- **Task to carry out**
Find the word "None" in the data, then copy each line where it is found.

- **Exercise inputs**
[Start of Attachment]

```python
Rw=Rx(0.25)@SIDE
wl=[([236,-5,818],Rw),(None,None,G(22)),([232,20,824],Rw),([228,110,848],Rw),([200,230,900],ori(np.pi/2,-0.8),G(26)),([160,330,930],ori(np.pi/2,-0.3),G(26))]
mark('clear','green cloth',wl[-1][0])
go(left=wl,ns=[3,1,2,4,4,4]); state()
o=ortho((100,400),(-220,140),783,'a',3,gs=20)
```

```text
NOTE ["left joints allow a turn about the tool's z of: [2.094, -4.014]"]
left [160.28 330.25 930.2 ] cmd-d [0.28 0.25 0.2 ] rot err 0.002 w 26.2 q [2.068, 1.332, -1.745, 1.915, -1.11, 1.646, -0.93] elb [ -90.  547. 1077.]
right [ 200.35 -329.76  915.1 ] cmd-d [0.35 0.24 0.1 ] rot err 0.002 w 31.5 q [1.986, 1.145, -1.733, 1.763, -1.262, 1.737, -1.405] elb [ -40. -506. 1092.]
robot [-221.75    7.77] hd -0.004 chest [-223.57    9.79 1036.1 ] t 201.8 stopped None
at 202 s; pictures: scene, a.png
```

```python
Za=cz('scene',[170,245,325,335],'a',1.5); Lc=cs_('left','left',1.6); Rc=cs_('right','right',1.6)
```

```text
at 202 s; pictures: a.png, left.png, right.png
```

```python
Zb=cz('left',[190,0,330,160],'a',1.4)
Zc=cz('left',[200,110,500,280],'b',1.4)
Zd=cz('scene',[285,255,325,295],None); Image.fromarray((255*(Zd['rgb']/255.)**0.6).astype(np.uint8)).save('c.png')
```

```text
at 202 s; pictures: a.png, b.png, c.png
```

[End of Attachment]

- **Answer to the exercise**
wl=[([236,-5,818],Rw),(None,None,G(22)),([232,20,824],Rw),([228,110,848],Rw),([200,230,900],ori(np.pi/2,-0.8),G(26)),([160,330,930],ori(np.pi/2,-0.3),G(26))]
robot [-221.75    7.77] hd -0.004 chest [-223.57    9.79 1036.1 ] t 201.8 stopped None
Zd=cz('scene',[285,255,325,295],None); Image.fromarray((255*(Zd['rgb']/255.)**0.6).astype(np.uint8)).save('c.png')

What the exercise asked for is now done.